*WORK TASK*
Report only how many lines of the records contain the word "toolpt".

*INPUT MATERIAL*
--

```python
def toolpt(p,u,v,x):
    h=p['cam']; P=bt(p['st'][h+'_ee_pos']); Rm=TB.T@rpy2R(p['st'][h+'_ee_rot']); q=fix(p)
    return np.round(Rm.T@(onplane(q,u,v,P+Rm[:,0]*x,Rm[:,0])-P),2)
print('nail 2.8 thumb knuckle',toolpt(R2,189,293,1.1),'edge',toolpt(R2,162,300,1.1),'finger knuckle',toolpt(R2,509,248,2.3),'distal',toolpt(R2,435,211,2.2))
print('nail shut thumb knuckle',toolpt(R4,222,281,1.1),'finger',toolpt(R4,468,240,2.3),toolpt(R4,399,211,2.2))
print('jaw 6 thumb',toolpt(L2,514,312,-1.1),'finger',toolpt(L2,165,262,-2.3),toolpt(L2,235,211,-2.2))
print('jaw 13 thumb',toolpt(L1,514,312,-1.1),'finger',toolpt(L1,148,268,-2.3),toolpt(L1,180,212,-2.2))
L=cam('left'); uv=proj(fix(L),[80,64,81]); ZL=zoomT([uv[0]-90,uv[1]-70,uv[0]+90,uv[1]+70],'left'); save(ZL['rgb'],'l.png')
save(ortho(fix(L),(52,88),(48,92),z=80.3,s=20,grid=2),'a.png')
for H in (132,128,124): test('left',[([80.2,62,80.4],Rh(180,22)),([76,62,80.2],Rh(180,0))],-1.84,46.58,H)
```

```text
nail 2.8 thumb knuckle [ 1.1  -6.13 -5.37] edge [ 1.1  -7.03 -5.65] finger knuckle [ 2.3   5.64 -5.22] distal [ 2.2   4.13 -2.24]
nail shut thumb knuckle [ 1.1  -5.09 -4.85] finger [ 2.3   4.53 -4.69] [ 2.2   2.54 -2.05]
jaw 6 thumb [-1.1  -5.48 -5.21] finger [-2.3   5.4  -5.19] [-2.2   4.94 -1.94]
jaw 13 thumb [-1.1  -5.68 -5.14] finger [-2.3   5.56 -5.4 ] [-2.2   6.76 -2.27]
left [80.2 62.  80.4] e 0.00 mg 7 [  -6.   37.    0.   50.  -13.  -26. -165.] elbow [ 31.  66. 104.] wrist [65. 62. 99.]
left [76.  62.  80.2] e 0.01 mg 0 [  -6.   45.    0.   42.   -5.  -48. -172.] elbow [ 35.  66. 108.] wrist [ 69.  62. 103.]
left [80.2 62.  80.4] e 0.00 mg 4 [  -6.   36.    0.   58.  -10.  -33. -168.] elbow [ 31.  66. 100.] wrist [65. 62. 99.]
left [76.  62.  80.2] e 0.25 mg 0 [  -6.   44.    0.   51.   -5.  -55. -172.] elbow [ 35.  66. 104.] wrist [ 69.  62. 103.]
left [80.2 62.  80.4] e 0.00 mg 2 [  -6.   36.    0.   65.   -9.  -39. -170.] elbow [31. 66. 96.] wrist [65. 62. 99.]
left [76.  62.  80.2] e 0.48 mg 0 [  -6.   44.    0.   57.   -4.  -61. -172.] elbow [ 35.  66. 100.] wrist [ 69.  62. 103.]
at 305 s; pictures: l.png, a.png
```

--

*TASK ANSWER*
5